Dietro il moniker Kojaque c’è Kevin Smith, rapper, videomaker e produttore irlandese di Cabra, Dublino, e l’ottimo Phantom of the Afters che qui recensiamo non è il suo primo disco. Nato nel 1995, si è formato come studente di belle arti presso il Dublin Institute of Technology, pubblicando nel 2018un disco autoprodotto, Deli Daydreams, seguito nel 2021 dall’esordio ufficiale, Town’s Dead, che in Irlanda ha raggiunto un buon successo commerciale, dandogli anche una nomination per il Choice Music Prize.
Phantom of the Afters (Soft Boy Records) rappresenta decisamente un perfezionamento di Kojaque come produttore, lavoro che sul disco condivide con qualche collaboratore, in testa Karma Kid. Rispetto al passato, il nuovo disco mantiene un feeling da strumentazione live, nonostante non manchino i samples, sul quale le sue rime si poggiano in modo disinvolto, senza cercare troppi tecnicismi, ma puntando ad essere efficaci, con un evidente e piacevolissimo accento irlandese. I testi, peraltro, meritano di essere ascoltati: in Phantom of the Afters, Kojaque sceglie di evitare tutti gli stereotipi associati al rap, per una riflessione sui problemi sociali e le loro tragiche conseguenze per gli individui. Persino l’immagine scelta per i video e la copertina lo allontana da ogni cliché.
I Rainy Days di Kevin Smith
Ma lo vedo nei suoi occhi quando si sveglia / Il trucco della scorsa notte / Vivere per il fine settimana, il capo distribuisce tagli allo stipendio / Prima almeno rispondevi, ora non dici più molto / Troppe bollette scadute e ancora da pagare / Tutto quello che vuoi fare è dormire, tutto quello che fai è stare sveglio: è l’inizio di Rainy Days, uno dei passaggi più significativi di un disco nel quale le belle canzoni abbondano.

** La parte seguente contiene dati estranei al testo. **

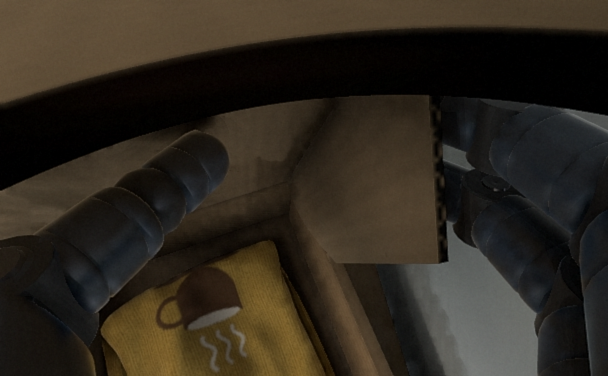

Gli ospiti non sono numerosi: si segnala il newyorkese Wiki su Johnny McEnroe e i bravi strumentisti di Leeds che hanno dato vita ai Gotts Street Park e il cui nome spunta sempre più spesso nel panorama del nu-soul inglese; in Phantom of the Afters accompagnano Kojaque in Bambi, uno dei momenti migliori.
Yoko Ho No
Forse la palma del pezzo migliore spetta però (già per il titolo) a Yoko Ho No, accompagnata da una bella base di organo sulla quale Kevin riflette sui suoi rapporti con l’altro sesso (Probabilmente è passato mezzo decennio dall’ultima volta che mi sono innamorato / E non per mancanza di opportunità, ce ne sono state abbastanza / È come se facessi del mio meglio per ottenerle solo per poi rinunciarvi / E per la metà del tempo, è come se stessi scappando da me stesso) evitando le banalità.
E per concludere…
Questo 2023 non è stato troppo generoso con il rap, che avrebbe ormai bisogno di una buona dose di novità e cambiamenti. Kojaque non prende la strada della sperimentazione (come per esempio la collaborazione fra JPEGMAFIA e Danny Brown quest’anno), ma quella di tornare a raccontare storie in versi su basi poco sintetiche e molto umane.